Imagine you’re designing a user system for a web site. To help enforce better security practices, you’ve decided there will be a minimum password length of at least 7 characters. To achieve this we could define a User class like so:

public class User {
    private string password;

    public string Password {
        get { return password; }
        set {
            if(value.length < 7) {
                throw new InvalidArgumentException("Password is too short");
            }

            password = value;
        }
    }
}

This satisfies our security requirement, but what if instead of catching exceptions when attempting to set a password we want to take advantage of the validator pattern? An improper solution to would be to define a PasswordValidator as:

public class PasswordValidator {
    public bool Validate(string password) {
        return password.length >= 7;
    }
}

Why is this bad? Because it violates the DRY (don’t repeat yourself) principle. We now have two locations that maintain a minimum password length. In larger projects when a single magic number is used in more than 1 places it can turn into a nightmare hunting down all the instances if the magic number ever needs to be changed.

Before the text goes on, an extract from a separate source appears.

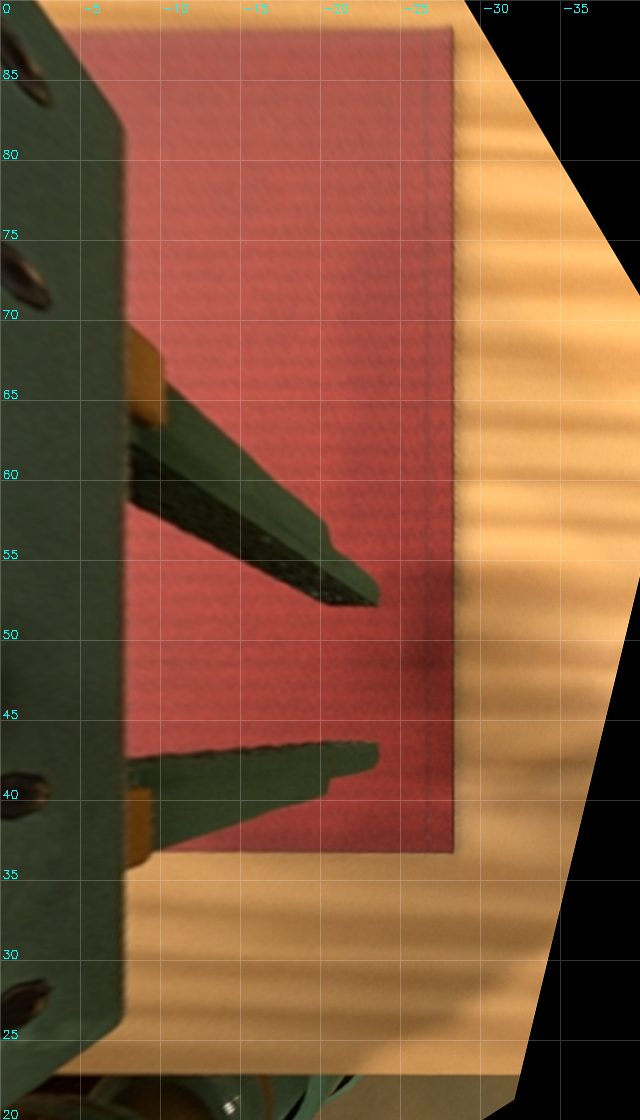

We could refactor the example above to be more maintainable by introducing a MinPasswordLength constant for the User class.

public class User {
    public const int MinPasswordLength = 7;

    private string password;

    public string Password {
        get { return password; }
        set {
            if(value.length < User.MinPasswordLength) {
                throw new InvalidArgumentException("Password is too short");
            }

            password = value;
        }
    }
}

public class PasswordValidator {
    public bool Validate(string password) {
        return password.length >= User.MinPasswordLength;
    }
}

Constants are your friend and should be used whenever (reasonably) possible.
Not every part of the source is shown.